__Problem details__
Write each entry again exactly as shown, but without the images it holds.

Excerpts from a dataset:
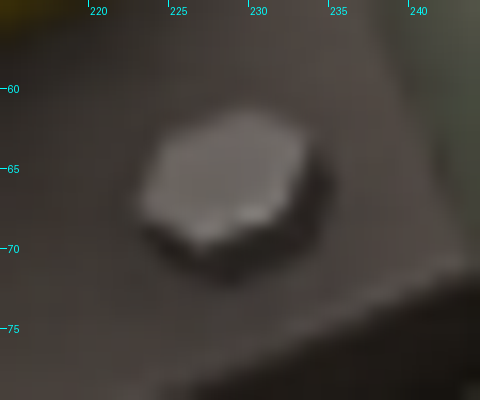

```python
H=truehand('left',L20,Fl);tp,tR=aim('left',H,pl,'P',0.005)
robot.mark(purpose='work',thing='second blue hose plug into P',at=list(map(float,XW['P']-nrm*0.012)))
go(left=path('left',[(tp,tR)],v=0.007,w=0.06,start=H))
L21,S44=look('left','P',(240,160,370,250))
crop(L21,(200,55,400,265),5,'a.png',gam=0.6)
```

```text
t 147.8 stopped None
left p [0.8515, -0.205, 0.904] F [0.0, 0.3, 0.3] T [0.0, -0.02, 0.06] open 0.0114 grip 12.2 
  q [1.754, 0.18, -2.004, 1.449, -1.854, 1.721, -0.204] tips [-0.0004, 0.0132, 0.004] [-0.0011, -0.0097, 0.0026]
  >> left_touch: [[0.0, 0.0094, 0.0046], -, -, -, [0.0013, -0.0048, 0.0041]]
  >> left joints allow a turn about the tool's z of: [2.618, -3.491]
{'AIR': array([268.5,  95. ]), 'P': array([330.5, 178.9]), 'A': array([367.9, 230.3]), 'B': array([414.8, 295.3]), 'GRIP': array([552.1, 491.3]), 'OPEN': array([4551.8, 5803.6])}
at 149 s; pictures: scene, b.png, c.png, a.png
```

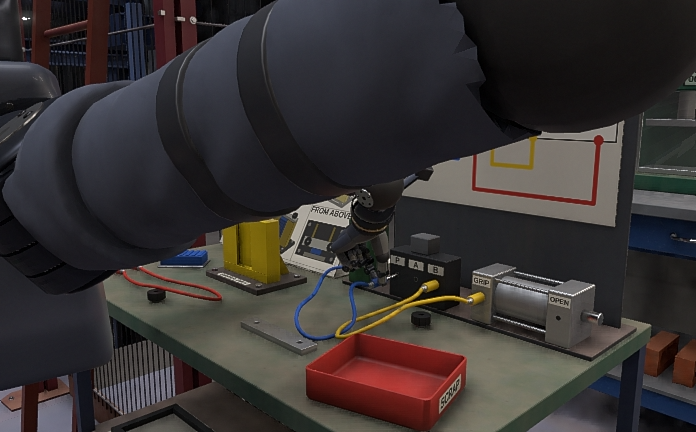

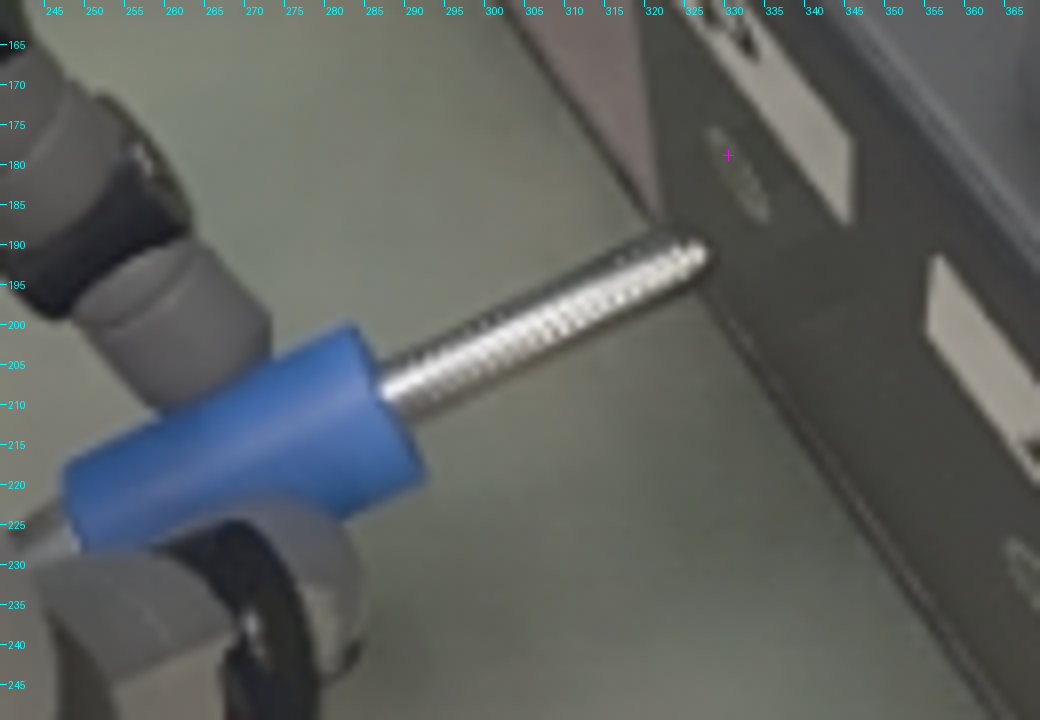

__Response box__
```python
H=truehand('left',L20,Fl);tp,tR=aim('left',H,pl,'P',0.005)
robot.mark(purpose='work',thing='second blue hose plug into P',at=list(map(float,XW['P']-nrm*0.012)))
go(left=path('left',[(tp,tR)],v=0.007,w=0.06,start=H))
L21,S44=look('left','P',(240,160,370,250))
crop(L21,(200,55,400,265),5,'a.png',gam=0.6)
```

```text
t 147.8 stopped None
left p [0.8515, -0.205, 0.904] F [0.0, 0.3, 0.3] T [0.0, -0.02, 0.06] open 0.0114 grip 12.2 
  q [1.754, 0.18, -2.004, 1.449, -1.854, 1.721, -0.204] tips [-0.0004, 0.0132, 0.004] [-0.0011, -0.0097, 0.0026]
  >> left_touch: [[0.0, 0.0094, 0.0046], -, -, -, [0.0013, -0.0048, 0.0041]]
  >> left joints allow a turn about the tool's z of: [2.618, -3.491]
{'AIR': array([268.5,  95. ]), 'P': array([330.5, 178.9]), 'A': array([367.9, 230.3]), 'B': array([414.8, 295.3]), 'GRIP': array([552.1, 491.3]), 'OPEN': array([4551.8, 5803.6])}
at 149 s; pictures: scene, b.png, c.png, a.png
```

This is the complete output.